Cuando se hace de noche y nos vamos al Stella de Día, me asaltan todos los chicos del barrio, saludándome con una mano, “Nuno, Nuno” mientras extienden la otra, recordando que debo apoquinar. Algunos parecen a punto de llorar. Ni siquiera es una noche. Es otra cosa. Es una ráfaga entre azul, gris, violeta, inundada de lucecitas, coches blancos que dan miedo y cabecitas negras que vienen y van, escoltando la entrada en la sala del Stella de Día, donde va a cambiar nuestras vidas. Seguiremos enganchados toda la vida. Ya no podemos hacer nada. Nos perseguirá cuando abandonemos el continente africano y nos atosigará en Londres, en París, en Barcelona, donde nos diremos que hubo una vez donde me sentía tranquilo, donde me pareció que al caminar por las calles medía siete metros, la ciudad era mía, toda la cercanía, una sensación familiar. Todo eso. Fue verdad.

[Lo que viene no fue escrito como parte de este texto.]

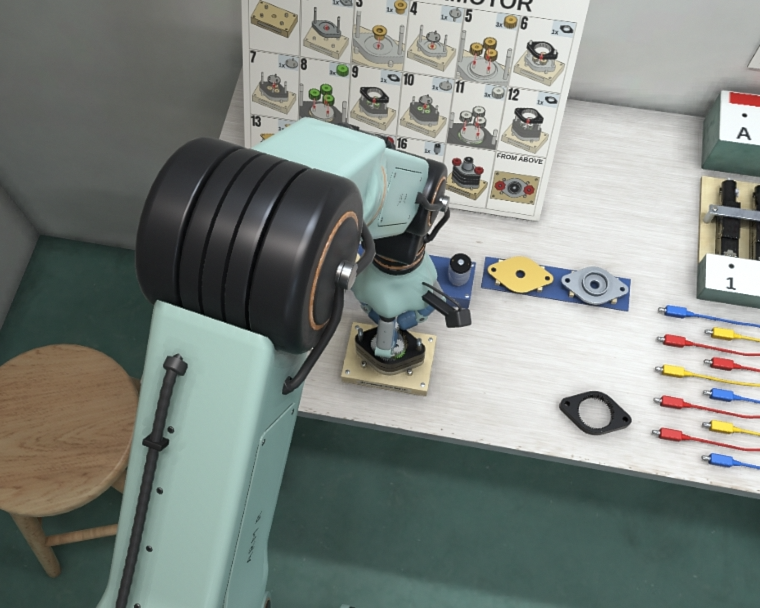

¿Nos pasará en el metro? ¿En el cine? ¿En una discoteca de la calle Orense? Nos entrará un mono terrible, lacerante, nos volveremos a decir ¿pero esto no era el centro? Del mundo. Y alguien nos dirá que nos ve un poco tristes, y a nosotros nos fastidiará mucho la frasecita y diremos que no, que toda está bien, que no pasa nada, mientras la cabeza ya está recordando esas cabalgatas nocturnas en África, esos convoyes de Peter Pan donde el tiempo había sido cruelmente asesinado, degollado, donde el espacio era una burla, y donde uno era simplemente una estrella que buscaba más estrellas. En unas carreteras vacías, en un escenario propicio, al son de una música cada vez más energética. Vamos.

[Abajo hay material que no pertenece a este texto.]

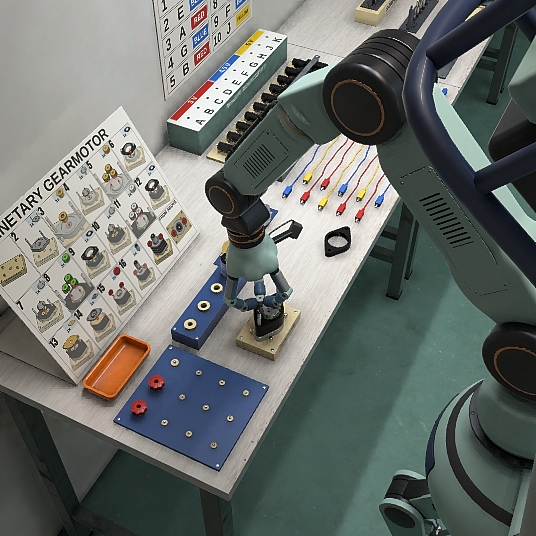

¿Cómo no caer enganchando? ¿Cómo no echarse a perder? En Madrid le diremos que queremos regresar ya a casa. Nos mirarán extrañados. Mira, es Noviembre, aquí hace frío, mucho frío. Y cuando un temible taxi nos deje en alguna calle londinense, tal vez Lexham Garden, subiremos varios escalones, y entraremos en ese hotel parisino de la Place Clichy y nos tiraremos sobre la cama, nos quitaremos la ropa y empezaremos a dar vueltas, a restregarnos con las sábanas, a saltar, a gritar como poseídos, atrapados en un mono irremediable, definitivo e infinito que respondía al nombre de. África.